Ces vingt-six récits déclinent des lieux, des ambiances, des sentiments, des relations familiales, des vagabondages du présent au passé. Des vies s’écrivent au fil de l’alphabet en cheminant dans les villes, les maisons et la beauté de la nature.
Un couple se voit très peu car elle doit traverser l’Océan pour le retrouver à Berkeley, instants de désir avant de nouveau la séparation.
Tu es assis dans la pénombre, le regard absorbé par les graphismes sur l’écran, les mains sur le clavier, le buste penché en avant. Soudain tu sens que je suis là. Tu n’es pas étonné. Tu te redresses en un instant vers le fond du fauteuil, tes mains saisissent les accoudoirs, ton sourire se met à briller, tes yeux se plissent. C’est pour ce moment-là que je traverse l’océan. Pour voir tes dents. Pour voir l’éclat soudain de ton visage, quand je suis devant toi. Pour voir tes yeux plonger dans les miens librement, résolument, indécemment, pendant que tes mains serrent un peu plus fort les bras de ton fauteuil. Délicieusement.
Les réunions familiales sont l’occasion de revivre les moments douloureux de l’abandon qui marquent toute une vie.
Ces éclats de mémoire au fil des récits nous renvoient à nos propres vies. Nous y retrouvons les relations avec la grand-mère, les cousins, la marque des secrets de famille qui s’insinuent au cœur de l’enfance : « Car elle ne parle pas, pour ne pas nous blesser, sans doute, du secret de ma mère. On est à Mizérieux, pourtant, on aurait le temps. Elle m’y prépare à sa façon. »
L’enfance a aussi du mal à côtoyer l’hypocrisie de la religion : « Dans quel cas peut-on tuer quelqu’un ? », demande-t-il sans crier gare. Mon sang ne fait qu’un tour, je lève le doigt. « Quand il est trop malade », dis-je, fière de moi.

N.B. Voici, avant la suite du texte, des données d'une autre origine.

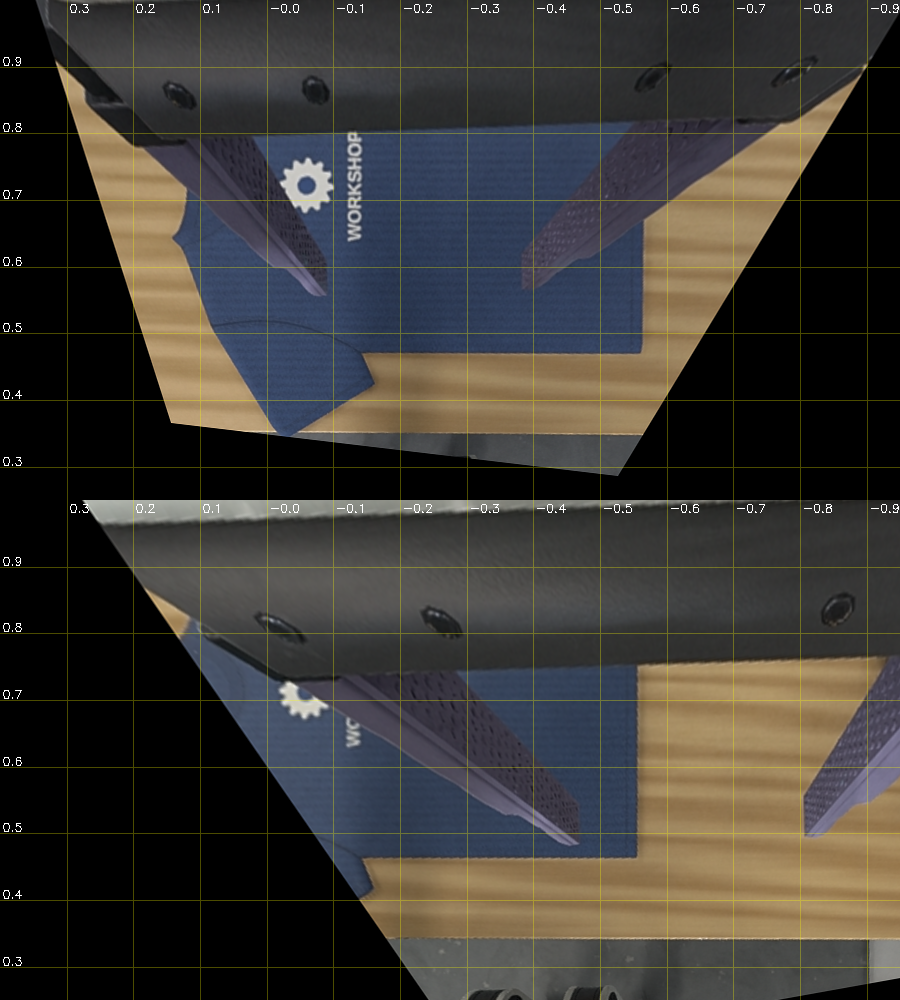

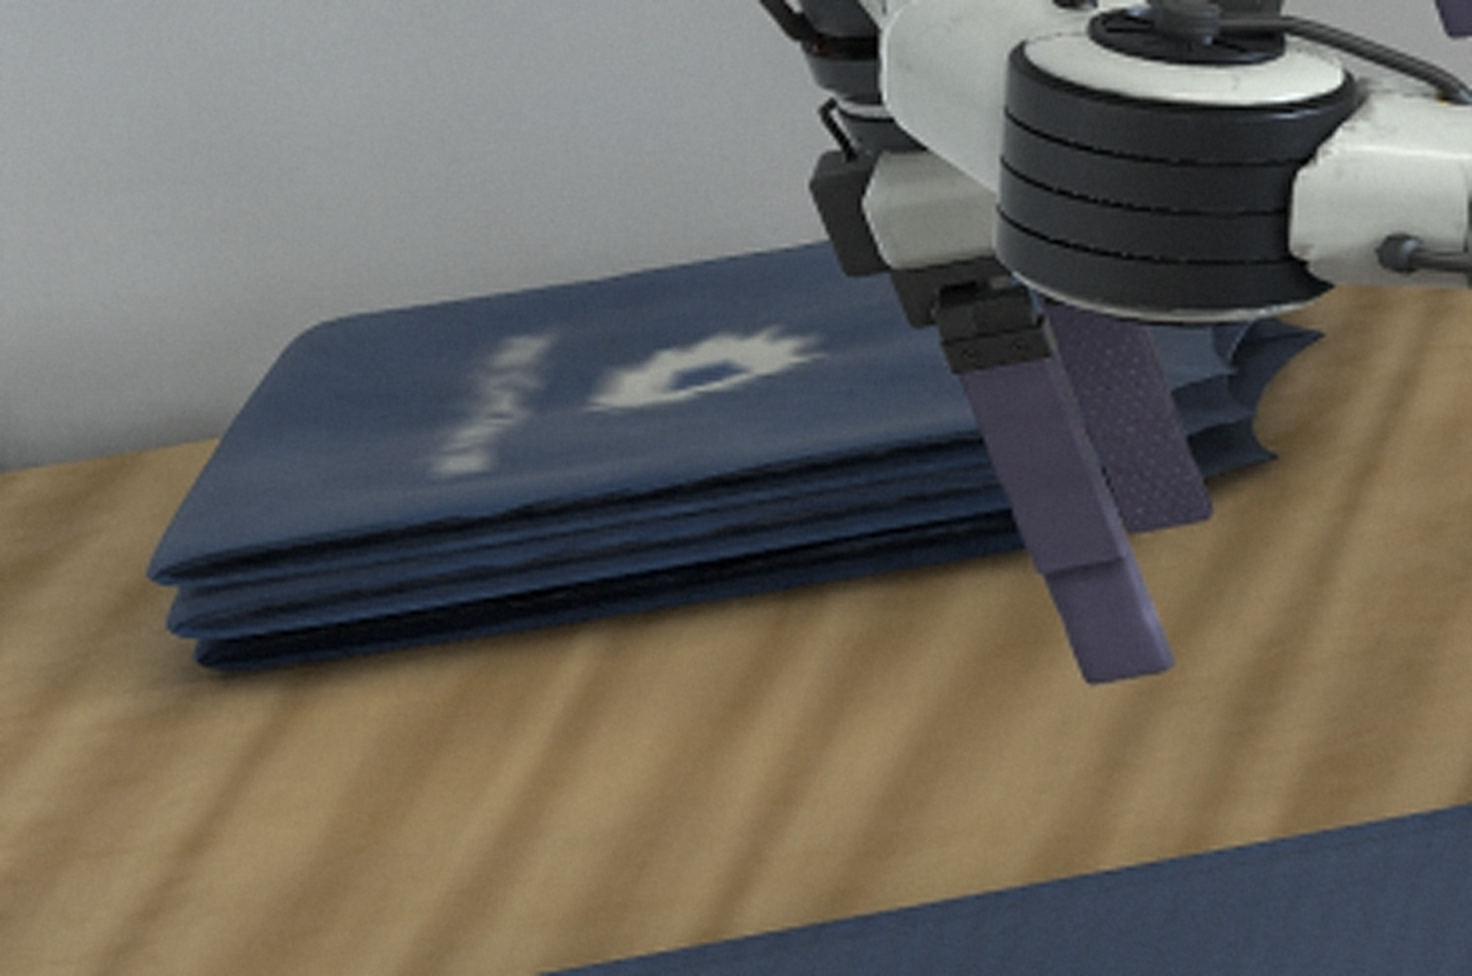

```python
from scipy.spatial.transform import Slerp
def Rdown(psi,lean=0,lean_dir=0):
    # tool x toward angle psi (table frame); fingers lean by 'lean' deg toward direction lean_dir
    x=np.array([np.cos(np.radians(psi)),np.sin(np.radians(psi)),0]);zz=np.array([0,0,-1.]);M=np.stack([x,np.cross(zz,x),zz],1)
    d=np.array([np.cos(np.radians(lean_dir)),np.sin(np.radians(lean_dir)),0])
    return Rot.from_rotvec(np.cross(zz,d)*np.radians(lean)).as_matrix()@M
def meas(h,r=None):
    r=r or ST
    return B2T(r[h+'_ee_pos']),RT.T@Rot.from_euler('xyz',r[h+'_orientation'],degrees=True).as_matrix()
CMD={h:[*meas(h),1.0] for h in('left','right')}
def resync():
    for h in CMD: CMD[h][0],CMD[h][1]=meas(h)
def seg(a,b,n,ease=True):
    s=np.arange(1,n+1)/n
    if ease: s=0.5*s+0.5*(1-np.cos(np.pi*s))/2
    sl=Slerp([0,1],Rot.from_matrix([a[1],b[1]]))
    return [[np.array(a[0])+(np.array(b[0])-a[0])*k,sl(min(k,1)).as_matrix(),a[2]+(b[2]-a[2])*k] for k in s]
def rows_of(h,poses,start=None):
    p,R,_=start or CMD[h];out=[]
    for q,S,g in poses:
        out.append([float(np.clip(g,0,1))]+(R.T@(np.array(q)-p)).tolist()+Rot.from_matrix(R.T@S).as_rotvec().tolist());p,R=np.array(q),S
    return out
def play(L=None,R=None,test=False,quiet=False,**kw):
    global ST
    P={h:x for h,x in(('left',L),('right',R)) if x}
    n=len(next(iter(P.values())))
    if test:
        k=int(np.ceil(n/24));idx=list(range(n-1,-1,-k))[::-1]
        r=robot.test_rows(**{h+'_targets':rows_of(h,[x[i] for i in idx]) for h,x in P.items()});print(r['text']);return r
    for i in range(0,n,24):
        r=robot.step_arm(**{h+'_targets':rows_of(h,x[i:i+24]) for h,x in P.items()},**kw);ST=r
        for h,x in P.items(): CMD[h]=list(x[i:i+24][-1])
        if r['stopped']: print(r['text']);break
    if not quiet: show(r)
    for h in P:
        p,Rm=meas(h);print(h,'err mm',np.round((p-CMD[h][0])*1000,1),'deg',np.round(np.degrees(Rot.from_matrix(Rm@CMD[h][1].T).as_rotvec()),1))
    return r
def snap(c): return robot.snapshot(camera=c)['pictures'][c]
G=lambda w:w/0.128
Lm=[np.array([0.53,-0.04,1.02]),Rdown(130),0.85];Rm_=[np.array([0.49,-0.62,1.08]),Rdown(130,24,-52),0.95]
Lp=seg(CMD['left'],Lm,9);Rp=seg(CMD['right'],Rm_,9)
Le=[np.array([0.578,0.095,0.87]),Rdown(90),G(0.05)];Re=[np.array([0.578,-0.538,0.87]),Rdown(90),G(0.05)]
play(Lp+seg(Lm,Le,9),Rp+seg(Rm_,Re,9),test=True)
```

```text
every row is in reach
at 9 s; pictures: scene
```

Je suis sûre de la bonne réponse, sûre que l’humanité a fini par résoudre un aussi douloureux dilemme – et que les copines le savent pas. Je pense à Tatan Rose, qui a tellement souffert, à Tonton Claude rendu muet par l’idée de la perdre, à Janie qui pleurait en évoquant sa mère, à Jacques découragé par son accablement, aux visages désolés de mes parents. Ils n’ont rien dit de très particulier, pour le dernier moment, mais j’ai entendu le mot soulager. C’est sûrement à cela qu’il pense, l’abbé Calvez, dans ce baraquement du lycée. Je n’y suis pas du tout : il me fusille des yeux, avant de prononcer, lentement, une phrase pleine de r et de mots blessants.
Ces strates du passé réapparaissent comme des photos écornées où des morceaux de souvenirs sont absents. La mémoire joue parfois des tours mais reste l’essentiel : « Je débarque à Folegandros au début de l’après-midi. Au sortir du bateau, on m’attend, comme prévu ; la vie vaut le coup d’être vécue. »
Nous voguons sur la mer Egée d’île en île. « Il n’y a pas de doute possible : nous sommes dans le pays dont les peuples anciens n’ont pas imaginé de paradis, puisqu’ils y habitaient, mais des dieux qui venaient sur terre : pour aider les vivants, soi-disant, ou les aimer, ou s’en venger, mais enfin pour vivre avec eux, dans leurs lieux, entre soi. Et qui n’ont pas pensé, non plus, que l’Enfer puisse consister en un autre malheur que vivre privé du soleil, de l’eau, de la vue des bateaux.«
Les Gobelins deviennent un lieu où l’amour émerge et Jussieu un espace où le militantisme rythme les études et la jeunesse des années 70.
Des femmes lisent Simone de Beauvoir et la Durance n’est pas loin. Les paysages et les sentiments s’entremêlent.
Seattle nous accueille avec ses trombes d’eau et dévoile le mont Rainier.
Le rêve, les non-dits nous mènent dans les méandres secrets des êtres. La délicatesse de l’écriture effleure les instants qui mis bout à bout écrivent toute une vie. On se retrouve dans certains passages où enfant l’on saute d’une botte de foin à l’autre dans une grange, dans les rancœurs vis-à-vis d’un frère à qui la mère a préparé le gâteau que l’on préfère…
D’un lieu à l’autre, d’un chapitre à l’autre, on se laisse emporter par cette musique qui nous est proche et réactive nos propres souvenirs.
Les récits d’Eliane Viennot sont très agréables à lire en nous ouvrant son album photos personnel.